La distance des cellules folliculaires dendritiques
Printz et coll. ont eu l'idée de regarder si la distance séparant les cellules folliculaires dendritiques des nerfs spléniques affectait la cinétique de la neuro-invasion par les prions. Pour ce faire, ils ont utilisé des souris génétiquement modifiées qui n'expriment plus le récepteur à chimiokine CXCR5. Chez ces animaux, les cellules dendritiques folliculaires sont plus proches des nerfs spléniques que chez des souris sauvages.
La modification génétique et les changements anatomiques qu'elle entraîne n'affectent en rien l'accumulation et la réplication du prion à l'intérieur des organes lymphoïdes secondaires ni sa propagation à l'intérieur du système nerveux central (en cas d'inoculation intracrânienne).

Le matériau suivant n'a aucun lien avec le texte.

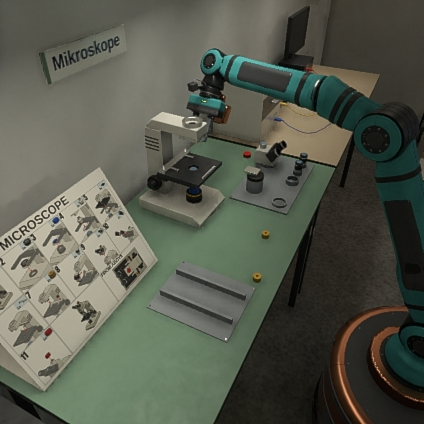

En revanche, le passage des prions depuis les organes lymphoïdes vers la moelle épinière et le reste du système nerveux est significativement accéléré chez les souris mutantes.
Ce résultat suggère que plus la distance entre les cellules nerveuses et les cellules dans lesquelles les prions s'accumulent à l'extérieur du système nerveux central est faible et plus la neuro-invasion est rapide et efficace.
Il est alors possible d'imaginer que les prions passent d'un type de cellules à l'autre par un phénomène de diffusion passive : les protéines pathogènes seraient relarguées par les cellules dendritiques folliculaires et diffuseraient dans le milieu extracellulaire jusqu'à ce qu'elles rencontrent une terminaison nerveuse périphérique. Cette hypothèse doit être testée.
M. Prinz et coll., « Nature », édition en ligne avancée, à paraître sur www.nature.com (doi:10.1038/nature02072).
Des ARN impliqués dans la pathogénicité du prion
Le prion est un agent infectieux non conventionnel, protéique et dépourvu d'ADN ou d'ARN. Cependant, certaines molécules d'acides nucléiques de l'hôte infecté pourraient contribuer au pouvoir pathogène du prion. Deleault et coll. (Darmouth Medical School, Hanover, New Hampshire) ont en effet découvert que, in vitro, la transformation des protéines prions « normales » en protéines prions pathogènes est beaucoup plus efficace lorsqu'elle se déroule en présence d'ARN.
La nature précise des ARN impliqués dans ce phénomène n'a pas été identifiée. Cependant, les ARN les plus actifs semblent être ceux qui sont composés de plus de 300 nucléotides et qui sont copurifiés avec les ARN ribosomaux (ARN impliqués dans la production de protéines). En outre, Deleault et coll. ont pu observer que seuls les ARN issus d'organismes vertébrés étaient capables de promouvoir la transformation du prion.
Reste à vérifier si ce phénomène existe aussi in vivo.
En attendant, et indépendamment de la signification biologique de cette découverte, les travaux de Deleault et coll. pourraient servir à augmenter la sensibilité des tests de détection du prion dans les aliments et chez les patients suspectés d'être infectés.
« Nature » du 16 octobre 2003, pp. 717-720.